“No hay democracia sin burguesía”, sostenía Barrington Moore. Los comerciantes, productores y profesionales necesitan un Estado que brinde seguridad, que proteja la propiedad y los contratos y que facilite la infraestructura básica para las comunicaciones y otras necesidades. Pagan impuestos para eso y, al pagarlos, se interesan en el destino de su dinero, en la cosa pública. Para eso eligen representantes o se inscriben en partidos. Eso es la democracia.
Sostengo en mi último libro [1] que en el Perú se intentó implantar la democracia en el pasado sin que hubiese una clase media suficiente, una base social de ciudadanos plenos que la sustentara. Se extendieron derechos políticos antes que estuvieran maduros los derechos civiles (libertad, propiedad, contrato, justicia) y el mercado. Por eso la democracia no duraba nunca más de diez años y los partidos representaban solo a los sectores integrados, a las clases medias, profesionales y laborales del reducido sector moderno de la sociedad.

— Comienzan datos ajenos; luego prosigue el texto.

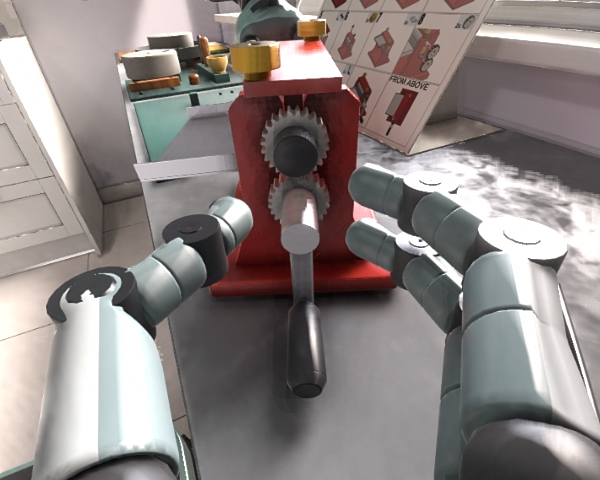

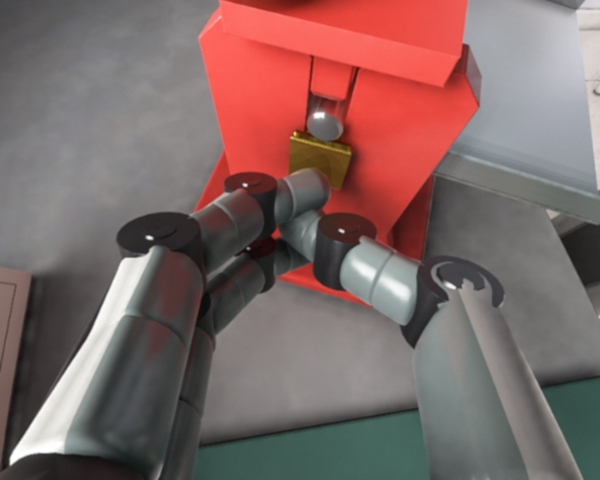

Pero sostengo allí también que esa condición está empezando a cambiar con la emergencia de una nueva clase media creciente de emprendedores, aunque todavía conformada mayoritariamente por ciudadanos no plenamente integrados en la medida en que siguen siendo informales. No pagan impuestos o no son conscientes de que el 18% del precio de muchos productos que adquieren, es un impuesto.
En una comunidad campesina el contrato social es comunal, endogámico. Las relaciones de parentesco o su modelo cultural suelen regir las relaciones económicas. El comunero contribuye con su trabajo o su dinero en las faenas comunales, en las rondas o en las fiestas. La ciudadanía es comunal, no nacional.
Algo de eso se proyecta cuando los migrantes vienen a la urbe. Contribuyen en sus asociaciones, en su club comunal, a su ronda vecinal, pero no al Estado, ni siquiera al gobierno local, donde el impuesto predial suele evadirse. Los emergentes “llegan” a un Estado ajeno, que ellos no formaron y que contiene obligaciones desmedidas, farragosas o arbitrarias, de las que hay que escapar. Pero hay cuando menos una escuela y una posta médica cerca, y hasta programas sociales. Quizá esos servicios y dádivas se vean como derechos naturales, sin conexión con las obligaciones correspondientes.
Además, a nadie le gusta pagar impuestos o que le descuenten del sueldo. La autoridad debe imponer y sancionar. Pero algunas autoridades actuan como si fueran dueñas de los recursos públicos, como si no fueran de todos. Es el neo patrimonialismo y su contrapartida el clientelismo, proyección al ámbito público de las relaciones familiares y amicales, que en un contexto moderno aparece ya como pura corrupción. El desprestigio consecuente del sistema político, agravado por las denuncias a ex presidentes y congresistas, refuerza la coartada para desentenderse de la suerte del bien común y de las obligaciones con la polis. Círculo vicioso.
El salto de la ciudadanía comunal a la nacional, de la sociedad de status a la de contrato, tiene que ser facilitado, no impedido con costos tributarios, laborales y burocráticos inabordables. La formalidad debe ser profundamente aligerada. El partido que lo pida ganará las elecciones.